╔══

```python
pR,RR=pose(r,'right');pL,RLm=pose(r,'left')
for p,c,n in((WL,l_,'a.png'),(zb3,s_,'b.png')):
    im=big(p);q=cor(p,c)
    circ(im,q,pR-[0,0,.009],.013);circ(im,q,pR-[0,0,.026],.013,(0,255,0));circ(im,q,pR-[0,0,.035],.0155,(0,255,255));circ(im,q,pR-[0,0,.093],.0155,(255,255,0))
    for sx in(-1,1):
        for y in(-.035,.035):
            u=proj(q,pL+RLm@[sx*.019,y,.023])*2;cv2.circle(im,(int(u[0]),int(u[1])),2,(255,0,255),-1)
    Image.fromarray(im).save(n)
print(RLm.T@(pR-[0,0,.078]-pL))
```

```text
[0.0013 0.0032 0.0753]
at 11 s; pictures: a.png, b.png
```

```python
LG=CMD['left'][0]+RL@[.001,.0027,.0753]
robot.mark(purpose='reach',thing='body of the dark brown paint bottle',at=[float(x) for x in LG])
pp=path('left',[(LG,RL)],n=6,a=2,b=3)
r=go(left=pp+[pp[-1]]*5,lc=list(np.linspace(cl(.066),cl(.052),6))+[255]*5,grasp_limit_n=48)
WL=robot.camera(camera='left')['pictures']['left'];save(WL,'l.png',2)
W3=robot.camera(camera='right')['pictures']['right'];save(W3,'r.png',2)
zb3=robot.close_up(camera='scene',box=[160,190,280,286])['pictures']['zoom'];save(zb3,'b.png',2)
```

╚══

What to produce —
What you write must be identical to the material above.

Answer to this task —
```python
pR,RR=pose(r,'right');pL,RLm=pose(r,'left')
for p,c,n in((WL,l_,'a.png'),(zb3,s_,'b.png')):
    im=big(p);q=cor(p,c)
    circ(im,q,pR-[0,0,.009],.013);circ(im,q,pR-[0,0,.026],.013,(0,255,0));circ(im,q,pR-[0,0,.035],.0155,(0,255,255));circ(im,q,pR-[0,0,.093],.0155,(255,255,0))
    for sx in(-1,1):
        for y in(-.035,.035):
            u=proj(q,pL+RLm@[sx*.019,y,.023])*2;cv2.circle(im,(int(u[0]),int(u[1])),2,(255,0,255),-1)
    Image.fromarray(im).save(n)
print(RLm.T@(pR-[0,0,.078]-pL))
```

```text
[0.0013 0.0032 0.0753]
at 11 s; pictures: a.png, b.png
```

```python
LG=CMD['left'][0]+RL@[.001,.0027,.0753]
robot.mark(purpose='reach',thing='body of the dark brown paint bottle',at=[float(x) for x in LG])
pp=path('left',[(LG,RL)],n=6,a=2,b=3)
r=go(left=pp+[pp[-1]]*5,lc=list(np.linspace(cl(.066),cl(.052),6))+[255]*5,grasp_limit_n=48)
WL=robot.camera(camera='left')['pictures']['left'];save(WL,'l.png',2)
W3=robot.camera(camera='right')['pictures']['right'];save(W3,'r.png',2)
zb3=robot.close_up(camera='scene',box=[160,190,280,286])['pictures']['zoom'];save(zb3,'b.png',2)
```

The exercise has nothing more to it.